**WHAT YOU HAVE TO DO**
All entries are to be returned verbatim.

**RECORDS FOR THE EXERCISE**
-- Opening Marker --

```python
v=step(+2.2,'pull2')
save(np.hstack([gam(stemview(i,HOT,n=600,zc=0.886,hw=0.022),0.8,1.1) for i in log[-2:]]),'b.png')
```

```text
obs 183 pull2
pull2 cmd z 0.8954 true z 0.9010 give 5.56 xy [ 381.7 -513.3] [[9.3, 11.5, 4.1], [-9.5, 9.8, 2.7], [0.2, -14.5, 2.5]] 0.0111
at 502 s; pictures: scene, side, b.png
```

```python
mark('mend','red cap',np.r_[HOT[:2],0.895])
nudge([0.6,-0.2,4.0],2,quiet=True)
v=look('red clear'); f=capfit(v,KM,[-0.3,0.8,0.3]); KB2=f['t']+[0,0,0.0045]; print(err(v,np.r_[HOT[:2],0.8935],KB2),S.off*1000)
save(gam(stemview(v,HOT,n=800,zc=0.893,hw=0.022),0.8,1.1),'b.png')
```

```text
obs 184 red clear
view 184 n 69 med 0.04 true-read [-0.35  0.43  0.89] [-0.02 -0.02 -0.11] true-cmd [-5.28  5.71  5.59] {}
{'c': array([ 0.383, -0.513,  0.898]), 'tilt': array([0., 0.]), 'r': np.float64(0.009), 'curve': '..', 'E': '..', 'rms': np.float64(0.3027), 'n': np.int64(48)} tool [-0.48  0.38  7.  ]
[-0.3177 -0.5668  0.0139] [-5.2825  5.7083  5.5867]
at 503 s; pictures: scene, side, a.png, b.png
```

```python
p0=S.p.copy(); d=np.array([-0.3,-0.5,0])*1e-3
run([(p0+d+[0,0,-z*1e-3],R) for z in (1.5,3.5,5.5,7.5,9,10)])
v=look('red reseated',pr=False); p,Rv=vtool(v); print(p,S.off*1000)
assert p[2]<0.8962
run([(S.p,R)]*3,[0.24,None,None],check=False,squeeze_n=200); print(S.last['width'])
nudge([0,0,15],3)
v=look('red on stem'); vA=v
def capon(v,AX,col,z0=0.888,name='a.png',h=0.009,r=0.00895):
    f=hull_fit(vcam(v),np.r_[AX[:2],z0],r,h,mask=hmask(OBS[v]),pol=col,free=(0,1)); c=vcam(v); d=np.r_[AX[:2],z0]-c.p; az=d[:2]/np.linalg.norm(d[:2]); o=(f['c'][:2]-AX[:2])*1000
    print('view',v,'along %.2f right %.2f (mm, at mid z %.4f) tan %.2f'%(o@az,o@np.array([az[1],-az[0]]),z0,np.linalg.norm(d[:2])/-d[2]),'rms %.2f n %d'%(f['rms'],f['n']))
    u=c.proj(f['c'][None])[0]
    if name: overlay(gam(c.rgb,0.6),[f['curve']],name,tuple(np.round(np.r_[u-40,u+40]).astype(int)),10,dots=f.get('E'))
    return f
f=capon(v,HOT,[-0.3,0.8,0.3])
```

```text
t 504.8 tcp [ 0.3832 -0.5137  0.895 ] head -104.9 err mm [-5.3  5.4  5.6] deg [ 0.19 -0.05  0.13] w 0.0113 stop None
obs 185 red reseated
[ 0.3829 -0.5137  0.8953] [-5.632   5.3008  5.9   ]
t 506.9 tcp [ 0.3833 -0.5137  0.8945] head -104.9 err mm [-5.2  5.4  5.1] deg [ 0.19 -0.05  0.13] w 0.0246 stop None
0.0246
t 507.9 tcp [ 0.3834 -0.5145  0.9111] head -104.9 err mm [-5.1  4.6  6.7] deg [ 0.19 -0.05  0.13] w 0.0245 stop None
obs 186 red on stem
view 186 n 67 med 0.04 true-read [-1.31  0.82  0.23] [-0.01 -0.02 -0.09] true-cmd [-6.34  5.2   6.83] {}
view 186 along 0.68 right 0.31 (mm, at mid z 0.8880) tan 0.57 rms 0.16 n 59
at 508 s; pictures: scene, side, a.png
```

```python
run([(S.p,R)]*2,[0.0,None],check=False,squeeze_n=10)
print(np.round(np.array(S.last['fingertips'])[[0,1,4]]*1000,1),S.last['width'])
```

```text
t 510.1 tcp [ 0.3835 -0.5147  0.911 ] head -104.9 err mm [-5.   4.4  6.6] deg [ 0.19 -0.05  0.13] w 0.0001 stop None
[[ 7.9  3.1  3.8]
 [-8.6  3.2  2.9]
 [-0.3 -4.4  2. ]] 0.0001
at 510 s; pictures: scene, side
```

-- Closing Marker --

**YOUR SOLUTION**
```python
v=step(+2.2,'pull2')
save(np.hstack([gam(stemview(i,HOT,n=600,zc=0.886,hw=0.022),0.8,1.1) for i in log[-2:]]),'b.png')
```

```text
obs 183 pull2
pull2 cmd z 0.8954 true z 0.9010 give 5.56 xy [ 381.7 -513.3] [[9.3, 11.5, 4.1], [-9.5, 9.8, 2.7], [0.2, -14.5, 2.5]] 0.0111
at 502 s; pictures: scene, side, b.png
```

```python
mark('mend','red cap',np.r_[HOT[:2],0.895])
nudge([0.6,-0.2,4.0],2,quiet=True)
v=look('red clear'); f=capfit(v,KM,[-0.3,0.8,0.3]); KB2=f['t']+[0,0,0.0045]; print(err(v,np.r_[HOT[:2],0.8935],KB2),S.off*1000)
save(gam(stemview(v,HOT,n=800,zc=0.893,hw=0.022),0.8,1.1),'b.png')
```

```text
obs 184 red clear
view 184 n 69 med 0.04 true-read [-0.35  0.43  0.89] [-0.02 -0.02 -0.11] true-cmd [-5.28  5.71  5.59] {}
{'c': array([ 0.383, -0.513,  0.898]), 'tilt': array([0., 0.]), 'r': np.float64(0.009), 'curve': '..', 'E': '..', 'rms': np.float64(0.3027), 'n': np.int64(48)} tool [-0.48  0.38  7.  ]
[-0.3177 -0.5668  0.0139] [-5.2825  5.7083  5.5867]
at 503 s; pictures: scene, side, a.png, b.png
```

```python
p0=S.p.copy(); d=np.array([-0.3,-0.5,0])*1e-3
run([(p0+d+[0,0,-z*1e-3],R) for z in (1.5,3.5,5.5,7.5,9,10)])
v=look('red reseated',pr=False); p,Rv=vtool(v); print(p,S.off*1000)
assert p[2]<0.8962
run([(S.p,R)]*3,[0.24,None,None],check=False,squeeze_n=200); print(S.last['width'])
nudge([0,0,15],3)
v=look('red on stem'); vA=v
def capon(v,AX,col,z0=0.888,name='a.png',h=0.009,r=0.00895):
    f=hull_fit(vcam(v),np.r_[AX[:2],z0],r,h,mask=hmask(OBS[v]),pol=col,free=(0,1)); c=vcam(v); d=np.r_[AX[:2],z0]-c.p; az=d[:2]/np.linalg.norm(d[:2]); o=(f['c'][:2]-AX[:2])*1000
    print('view',v,'along %.2f right %.2f (mm, at mid z %.4f) tan %.2f'%(o@az,o@np.array([az[1],-az[0]]),z0,np.linalg.norm(d[:2])/-d[2]),'rms %.2f n %d'%(f['rms'],f['n']))
    u=c.proj(f['c'][None])[0]
    if name: overlay(gam(c.rgb,0.6),[f['curve']],name,tuple(np.round(np.r_[u-40,u+40]).astype(int)),10,dots=f.get('E'))
    return f
f=capon(v,HOT,[-0.3,0.8,0.3])
```

```text
t 504.8 tcp [ 0.3832 -0.5137  0.895 ] head -104.9 err mm [-5.3  5.4  5.6] deg [ 0.19 -0.05  0.13] w 0.0113 stop None
obs 185 red reseated
[ 0.3829 -0.5137  0.8953] [-5.632   5.3008  5.9   ]
t 506.9 tcp [ 0.3833 -0.5137  0.8945] head -104.9 err mm [-5.2  5.4  5.1] deg [ 0.19 -0.05  0.13] w 0.0246 stop None
0.0246
t 507.9 tcp [ 0.3834 -0.5145  0.9111] head -104.9 err mm [-5.1  4.6  6.7] deg [ 0.19 -0.05  0.13] w 0.0245 stop None
obs 186 red on stem
view 186 n 67 med 0.04 true-read [-1.31  0.82  0.23] [-0.01 -0.02 -0.09] true-cmd [-6.34  5.2   6.83] {}
view 186 along 0.68 right 0.31 (mm, at mid z 0.8880) tan 0.57 rms 0.16 n 59
at 508 s; pictures: scene, side, a.png
```

```python
run([(S.p,R)]*2,[0.0,None],check=False,squeeze_n=10)
print(np.round(np.array(S.last['fingertips'])[[0,1,4]]*1000,1),S.last['width'])
```

```text
t 510.1 tcp [ 0.3835 -0.5147  0.911 ] head -104.9 err mm [-5.   4.4  6.6] deg [ 0.19 -0.05  0.13] w 0.0001 stop None
[[ 7.9  3.1  3.8]
 [-8.6  3.2  2.9]
 [-0.3 -4.4  2. ]] 0.0001
at 510 s; pictures: scene, side
```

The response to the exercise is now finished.